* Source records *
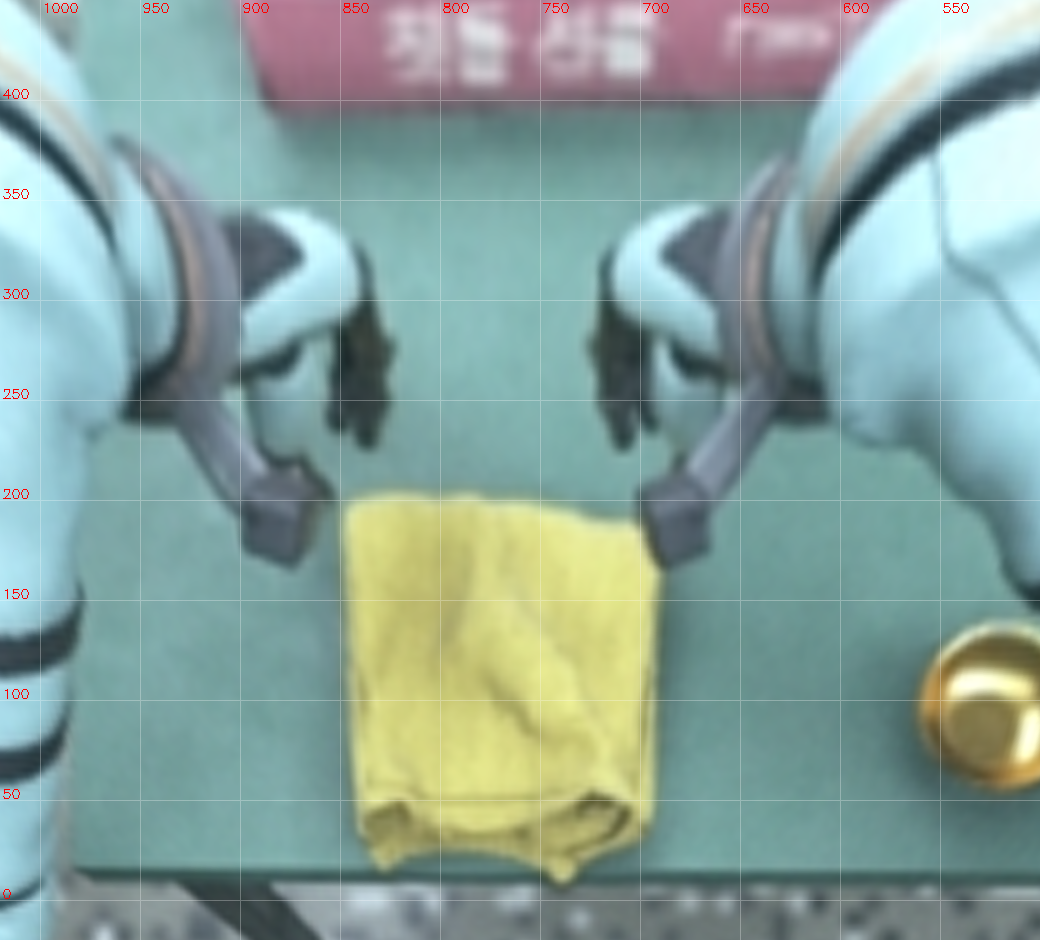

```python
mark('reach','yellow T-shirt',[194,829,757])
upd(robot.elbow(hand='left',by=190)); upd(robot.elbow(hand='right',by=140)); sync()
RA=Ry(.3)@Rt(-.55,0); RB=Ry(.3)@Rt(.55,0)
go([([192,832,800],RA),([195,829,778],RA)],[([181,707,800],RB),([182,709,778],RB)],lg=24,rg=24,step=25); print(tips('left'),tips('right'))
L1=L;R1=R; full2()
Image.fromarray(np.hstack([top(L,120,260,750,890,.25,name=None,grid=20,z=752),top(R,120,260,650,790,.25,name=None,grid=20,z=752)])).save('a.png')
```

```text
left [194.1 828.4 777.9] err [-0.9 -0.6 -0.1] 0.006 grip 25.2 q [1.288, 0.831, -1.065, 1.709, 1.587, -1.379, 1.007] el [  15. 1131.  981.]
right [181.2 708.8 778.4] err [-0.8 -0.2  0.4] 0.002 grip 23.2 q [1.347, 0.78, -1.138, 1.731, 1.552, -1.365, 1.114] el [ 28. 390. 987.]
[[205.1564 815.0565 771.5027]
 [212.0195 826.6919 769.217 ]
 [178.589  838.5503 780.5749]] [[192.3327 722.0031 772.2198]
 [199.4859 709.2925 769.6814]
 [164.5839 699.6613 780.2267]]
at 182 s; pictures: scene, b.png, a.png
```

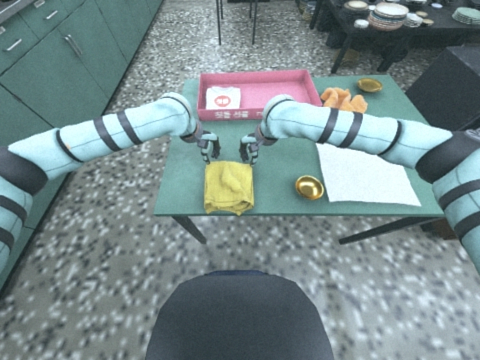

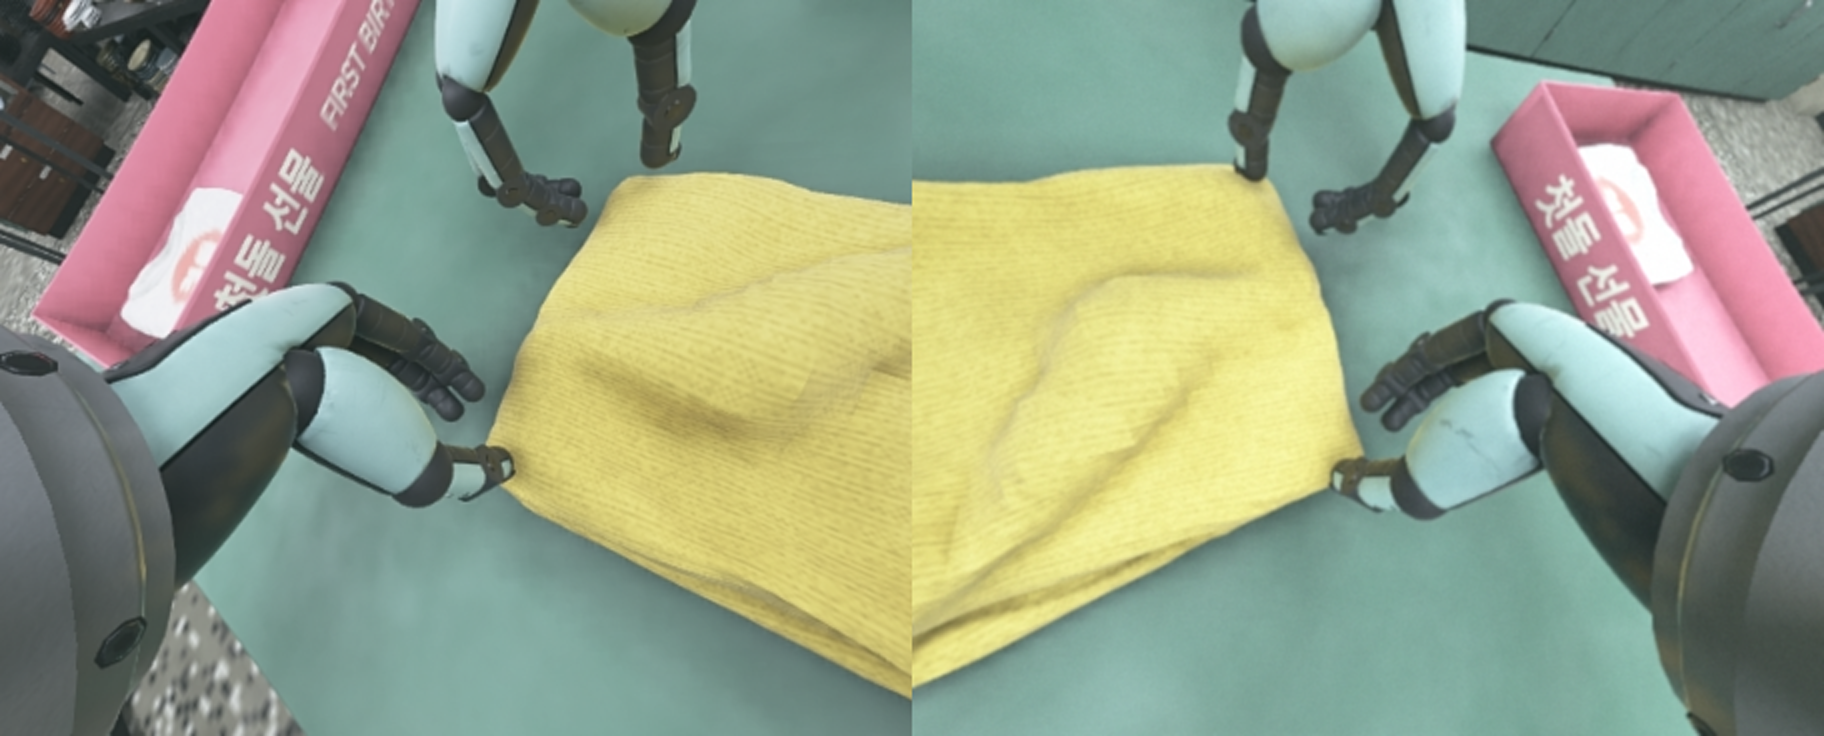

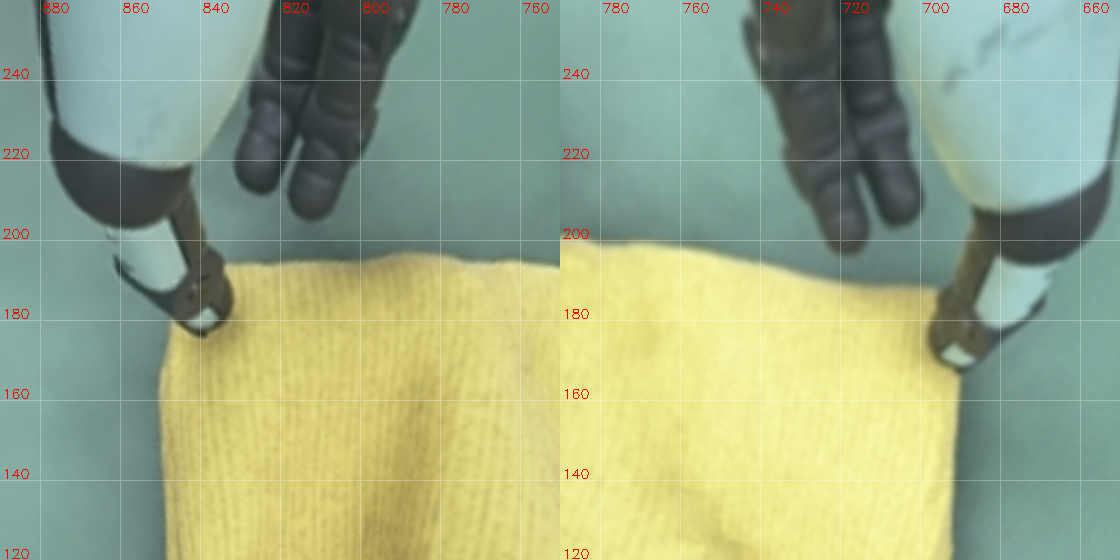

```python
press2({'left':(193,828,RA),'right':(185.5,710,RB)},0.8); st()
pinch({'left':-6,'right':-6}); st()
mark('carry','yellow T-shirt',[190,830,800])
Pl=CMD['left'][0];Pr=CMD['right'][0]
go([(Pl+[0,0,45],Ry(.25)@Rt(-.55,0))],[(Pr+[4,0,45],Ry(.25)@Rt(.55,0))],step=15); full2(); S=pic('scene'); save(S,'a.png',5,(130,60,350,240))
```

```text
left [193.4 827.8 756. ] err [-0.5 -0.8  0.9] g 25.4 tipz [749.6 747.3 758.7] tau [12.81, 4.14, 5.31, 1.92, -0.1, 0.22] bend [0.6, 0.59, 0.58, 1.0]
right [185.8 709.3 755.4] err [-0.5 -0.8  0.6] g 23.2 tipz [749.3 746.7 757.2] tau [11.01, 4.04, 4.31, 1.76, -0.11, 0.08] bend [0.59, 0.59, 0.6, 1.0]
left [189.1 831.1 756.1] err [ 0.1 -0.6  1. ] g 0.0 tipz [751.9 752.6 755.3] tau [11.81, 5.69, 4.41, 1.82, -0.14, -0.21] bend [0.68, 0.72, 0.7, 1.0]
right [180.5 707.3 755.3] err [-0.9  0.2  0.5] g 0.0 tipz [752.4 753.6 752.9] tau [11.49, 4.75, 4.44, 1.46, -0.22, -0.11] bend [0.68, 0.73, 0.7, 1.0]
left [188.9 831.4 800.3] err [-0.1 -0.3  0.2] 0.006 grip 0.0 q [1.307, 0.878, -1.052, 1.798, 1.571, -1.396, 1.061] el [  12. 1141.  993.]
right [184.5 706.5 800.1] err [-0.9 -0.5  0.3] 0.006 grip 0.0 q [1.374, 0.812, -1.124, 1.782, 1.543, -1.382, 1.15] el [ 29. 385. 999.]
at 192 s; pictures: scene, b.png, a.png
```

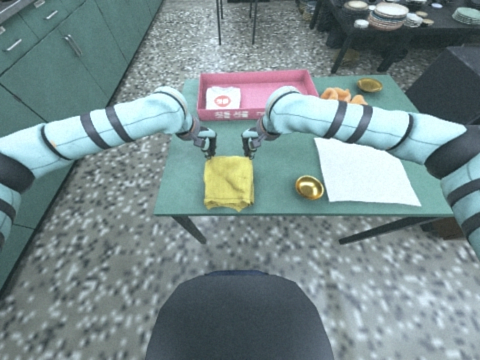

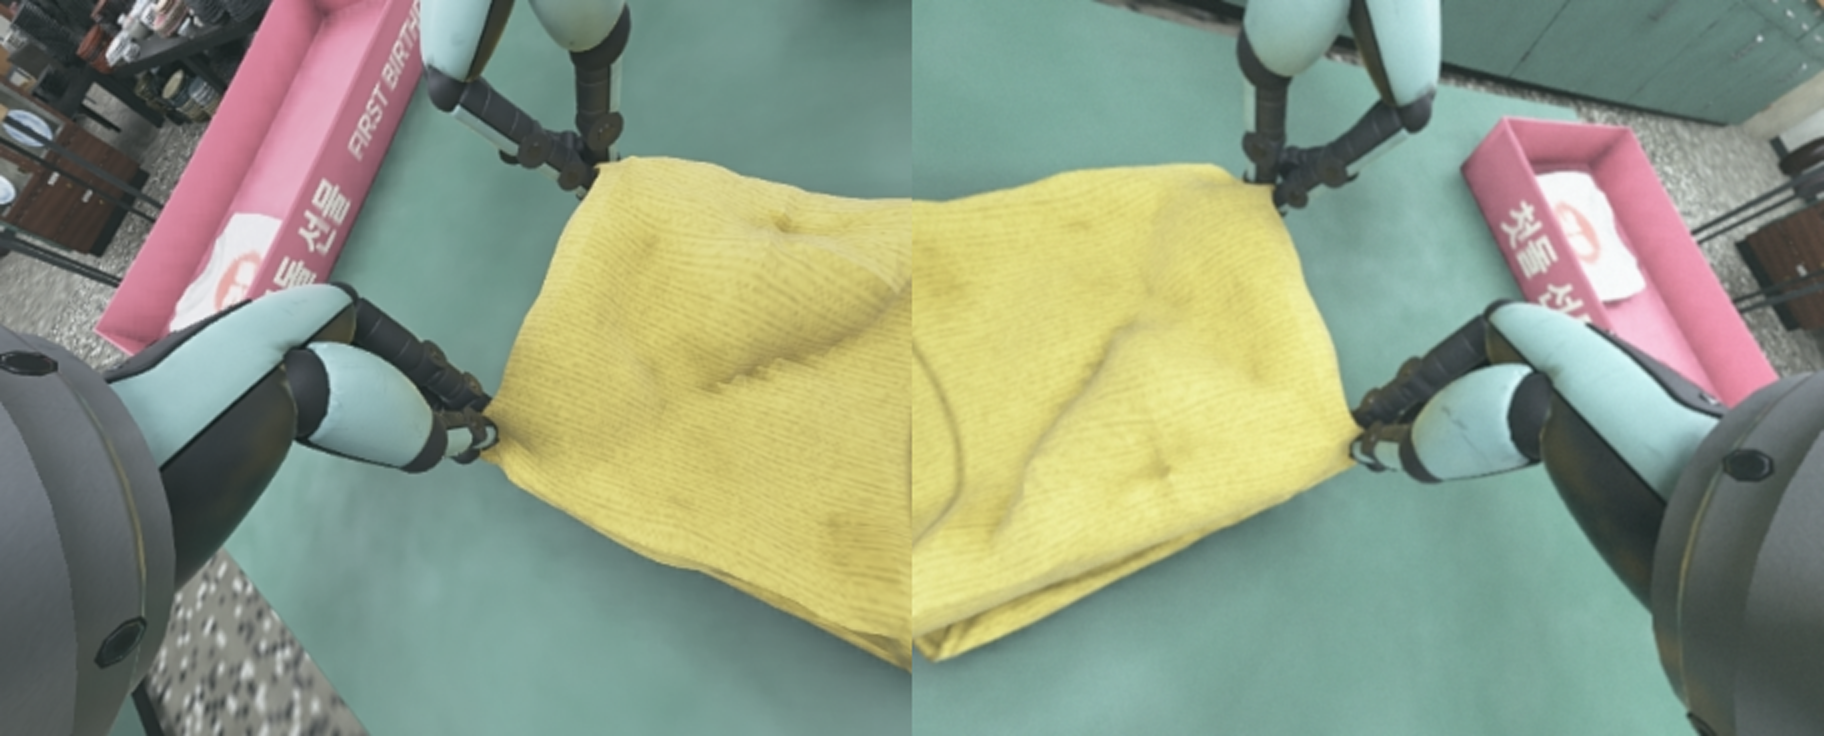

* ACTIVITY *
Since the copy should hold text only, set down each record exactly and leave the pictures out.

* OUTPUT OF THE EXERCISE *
```python
mark('reach','yellow T-shirt',[194,829,757])
upd(robot.elbow(hand='left',by=190)); upd(robot.elbow(hand='right',by=140)); sync()
RA=Ry(.3)@Rt(-.55,0); RB=Ry(.3)@Rt(.55,0)
go([([192,832,800],RA),([195,829,778],RA)],[([181,707,800],RB),([182,709,778],RB)],lg=24,rg=24,step=25); print(tips('left'),tips('right'))
L1=L;R1=R; full2()
Image.fromarray(np.hstack([top(L,120,260,750,890,.25,name=None,grid=20,z=752),top(R,120,260,650,790,.25,name=None,grid=20,z=752)])).save('a.png')
```

```text
left [194.1 828.4 777.9] err [-0.9 -0.6 -0.1] 0.006 grip 25.2 q [1.288, 0.831, -1.065, 1.709, 1.587, -1.379, 1.007] el [  15. 1131.  981.]
right [181.2 708.8 778.4] err [-0.8 -0.2  0.4] 0.002 grip 23.2 q [1.347, 0.78, -1.138, 1.731, 1.552, -1.365, 1.114] el [ 28. 390. 987.]
[[205.1564 815.0565 771.5027]
 [212.0195 826.6919 769.217 ]
 [178.589  838.5503 780.5749]] [[192.3327 722.0031 772.2198]
 [199.4859 709.2925 769.6814]
 [164.5839 699.6613 780.2267]]
at 182 s; pictures: scene, b.png, a.png
```




```python
press2({'left':(193,828,RA),'right':(185.5,710,RB)},0.8); st()
pinch({'left':-6,'right':-6}); st()
mark('carry','yellow T-shirt',[190,830,800])
Pl=CMD['left'][0];Pr=CMD['right'][0]
go([(Pl+[0,0,45],Ry(.25)@Rt(-.55,0))],[(Pr+[4,0,45],Ry(.25)@Rt(.55,0))],step=15); full2(); S=pic('scene'); save(S,'a.png',5,(130,60,350,240))
```

```text
left [193.4 827.8 756. ] err [-0.5 -0.8  0.9] g 25.4 tipz [749.6 747.3 758.7] tau [12.81, 4.14, 5.31, 1.92, -0.1, 0.22] bend [0.6, 0.59, 0.58, 1.0]
right [185.8 709.3 755.4] err [-0.5 -0.8  0.6] g 23.2 tipz [749.3 746.7 757.2] tau [11.01, 4.04, 4.31, 1.76, -0.11, 0.08] bend [0.59, 0.59, 0.6, 1.0]
left [189.1 831.1 756.1] err [ 0.1 -0.6  1. ] g 0.0 tipz [751.9 752.6 755.3] tau [11.81, 5.69, 4.41, 1.82, -0.14, -0.21] bend [0.68, 0.72, 0.7, 1.0]
right [180.5 707.3 755.3] err [-0.9  0.2  0.5] g 0.0 tipz [752.4 753.6 752.9] tau [11.49, 4.75, 4.44, 1.46, -0.22, -0.11] bend [0.68, 0.73, 0.7, 1.0]
left [188.9 831.4 800.3] err [-0.1 -0.3  0.2] 0.006 grip 0.0 q [1.307, 0.878, -1.052, 1.798, 1.571, -1.396, 1.061] el [  12. 1141.  993.]
right [184.5 706.5 800.1] err [-0.9 -0.5  0.3] 0.006 grip 0.0 q [1.374, 0.812, -1.124, 1.782, 1.543, -1.382, 1.15] el [ 29. 385. 999.]
at 192 s; pictures: scene, b.png, a.png
```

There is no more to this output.